Pricing and hedging of financial derivatives using a posteriori error estimates and adaptive methods for stochastic differential equations

The efficient and accurate calculation of sensitivities of the price of financial derivatives with respect to perturbations of the parameters in the underlying model, the so-called `Greeks', remains a great practical challenge in the derivative industry. This is true regardless of whether methods for partial differential equations or stochastic differential equations (Monte Carlo techniques) are being used. The computation of the `Greeks' is essential to risk management and to the hedging of financial derivatives and typically requires substantially more computing time as compared to simply pricing the derivatives. Any numerical algorithm (Monte Carlo algorithm) for stochastic differential equations produces a time-discretization error and a statistical error in the process of pricing financial derivatives and calculating the associated `Greeks'. In this article we show how a posteriori error estimates and adaptive methods for stochastic differential equations can be used to control both these errors in the context of pricing and hedging of financial derivatives.
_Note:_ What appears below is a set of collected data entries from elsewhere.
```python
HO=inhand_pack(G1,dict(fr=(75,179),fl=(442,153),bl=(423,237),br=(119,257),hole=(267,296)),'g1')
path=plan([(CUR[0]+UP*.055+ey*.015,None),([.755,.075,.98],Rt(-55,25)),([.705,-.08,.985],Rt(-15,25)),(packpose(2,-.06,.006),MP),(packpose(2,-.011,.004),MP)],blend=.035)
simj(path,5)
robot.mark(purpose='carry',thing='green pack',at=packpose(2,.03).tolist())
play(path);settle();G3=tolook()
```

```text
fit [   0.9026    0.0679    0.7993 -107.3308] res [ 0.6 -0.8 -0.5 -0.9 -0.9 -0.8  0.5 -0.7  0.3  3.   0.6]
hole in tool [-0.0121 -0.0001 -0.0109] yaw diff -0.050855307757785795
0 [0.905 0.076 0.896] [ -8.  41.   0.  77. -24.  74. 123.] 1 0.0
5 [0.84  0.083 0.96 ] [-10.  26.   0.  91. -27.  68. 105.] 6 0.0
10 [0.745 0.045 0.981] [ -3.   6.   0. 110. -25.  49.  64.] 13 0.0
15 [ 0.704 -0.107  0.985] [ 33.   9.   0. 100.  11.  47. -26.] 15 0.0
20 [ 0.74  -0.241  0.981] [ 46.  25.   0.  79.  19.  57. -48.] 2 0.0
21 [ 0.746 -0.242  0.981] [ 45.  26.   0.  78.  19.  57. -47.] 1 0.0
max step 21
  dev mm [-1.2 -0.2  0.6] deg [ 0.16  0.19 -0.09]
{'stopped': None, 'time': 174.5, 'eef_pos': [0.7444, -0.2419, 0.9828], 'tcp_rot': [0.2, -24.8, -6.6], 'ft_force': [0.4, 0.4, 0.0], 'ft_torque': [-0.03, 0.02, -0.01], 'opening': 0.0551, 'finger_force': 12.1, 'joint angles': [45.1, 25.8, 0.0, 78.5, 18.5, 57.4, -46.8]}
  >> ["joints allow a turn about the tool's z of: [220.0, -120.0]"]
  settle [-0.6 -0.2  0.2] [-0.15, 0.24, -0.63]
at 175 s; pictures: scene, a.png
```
In particular, we derive expansions, with leading order terms which are computable in a posteriori form, of the time-discretization errors for the price and the associated `Greeks'. These expansions allow the user to simultaneously first control the time-discretization errors in an adaptive fashion, when calculating the price, sensitivities and hedging parameters with respect to a large number of parameters, and then subsequently to ensure that the total errors are, with prescribed probability, within tolerance.